Getting the Laundry Done Might Be Good Enough

Why you're under-appreciating what you've learned during the COVID-19 lockdown.

If you're on Instagram or Facebook, you’ve likely seen the ambitious agendas, plans, and accomplishments of friends who’ve used their time during the lockdown to start learning a foreign language, master French cooking, or become an app designer. A widely circulated "motivational” message, for example, proclaimed: If you don’t come out of this quarantine with either a new skill or a new business, you never lacked the time, you’ve lacked the discipline to get things done.

While this seems like the kind of ‘tough love’ coaching we all need, as an expert in adult learning, I believe it’s a message that's likely to be counterproductive. Why? Because it denies the kind of dramatic learning we must do every day to simply make it through our newly hatched COVID-19 routine—a routine that has included homeschooling, endless hand washing, social distancing, Zoom meetings, and making sense of an avalanche of traumatic news. Even as some of us are in communities where businesses are starting to “open up”, we’re having to learn what it means to navigate and engage in the COVID-19 era. For each of us, we’re learning what it means to be in a new normal.

Underlying the “motivational message” is the idea that the things we’ve been doing during lockdown—such as learning to work at the kitchen table or use new collaboration platforms, being without colleagues, friends and family—are not significant pieces of learning in and of themselves.

We certainly could have challenged ourselves to do more during lockdown or now berate ourselves for not accomplishing more over the past few weeks, but is that necessary? I believe the new habits we’re having to integrate now may already be pushing us to our emotional and physical limits.

As many of us are grappling with the ways in which we’re feeling worn down, rather than beating ourselves up over a “lack of discipline” we should ask the question why, given the ways in which our time has been reallocated, might this time during the pandemic lockdown make us less productive? Why during this period might we have a more difficult time learning something new?

Our struggle to “just do it,” to force ourselves to accomplish something beyond what we’re doing to navigate each day, is at odds with the ways in which our brains are already at work right now. We’re currently learning a lot of new things every day at a rapid pace—some of which feels profoundly meaningful, while some feels rather simple—and for many of us, it feels exhausting!
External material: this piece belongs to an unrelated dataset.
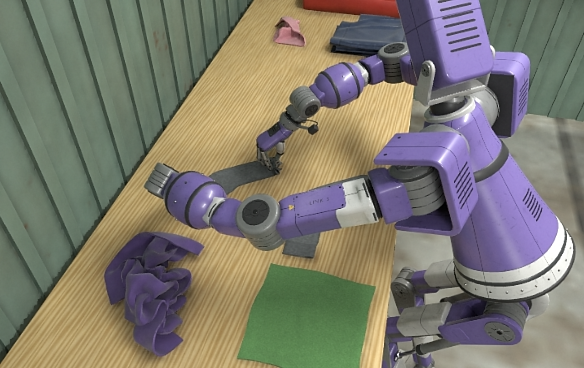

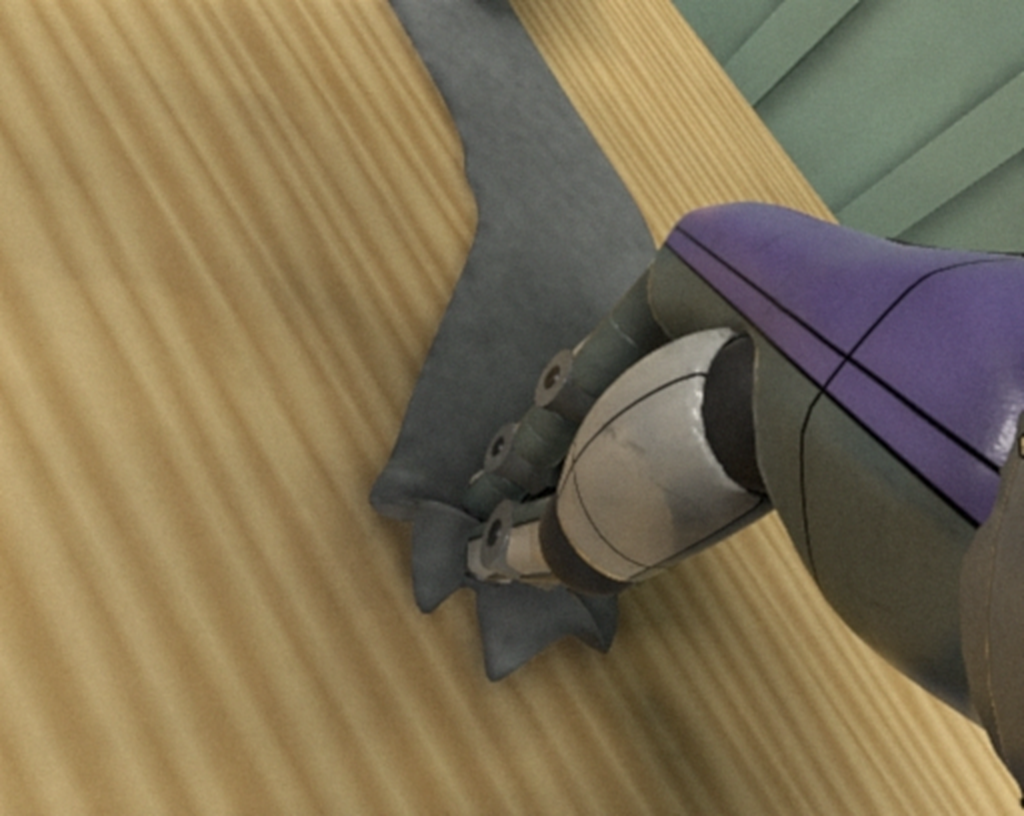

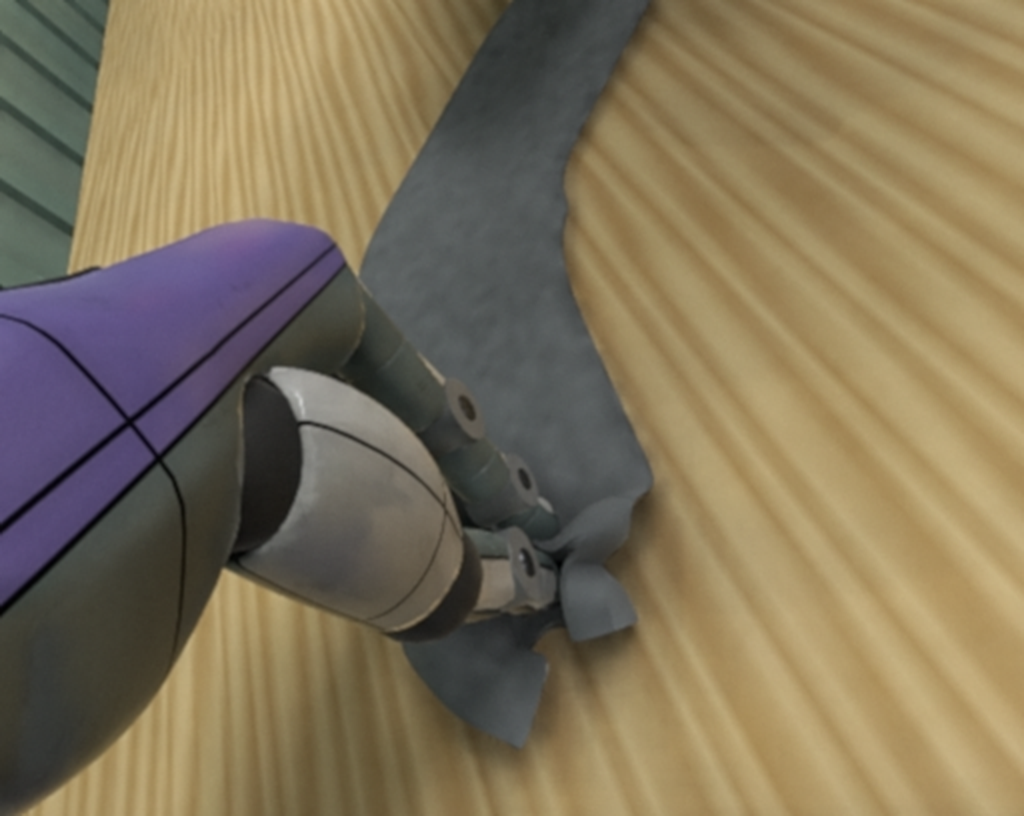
As this pandemic wears on, we’ve been forced to change our behaviors in a significant way and our brains may be working against us. Because of the effort necessary to create new neural pathways, our brains go into self-protection mode and create a kind of unconscious resistance to new habits and ideas.

Neuroscience tells us that adult learning is linked to habit. Meanwhile, 40 percent of behavior is habit. When we try to do something different, our habits get in the way of changing our behavior. To get the brain to change, to create new neural pathways, we have to create new actions over and over again. It can take two to three months for the new neural pathways to override existing ones. Learning within the context of a global pandemic has strained our ability to reflect and take in new insight as we build the proverbial bicycle while riding it.

The pandemic is a challenging time for each of us. The upending of our mental models in the wake of COVID-19 has led to a period where we are rapidly trying to make sense of the flood of changes occurring around us—it has sapped more of our energy than we realize. Trying to take on ambitious new learning in the midst of this challenge can feel particularly difficult. This difficulty can then manifest itself as physical and emotional fatigue.

It will take time, more than we think, to adjust to our new reality. Before trying to learn a new language or start a new business, let’s continue to give ourselves the space to take in and make sense of the ways in which we’re learning and adapting to our new reality. Let's take time to reflect and integrate our new learnings before we take on new and impressive goals that we can trumpet on social media.

For now, getting the laundry done just might be good enough.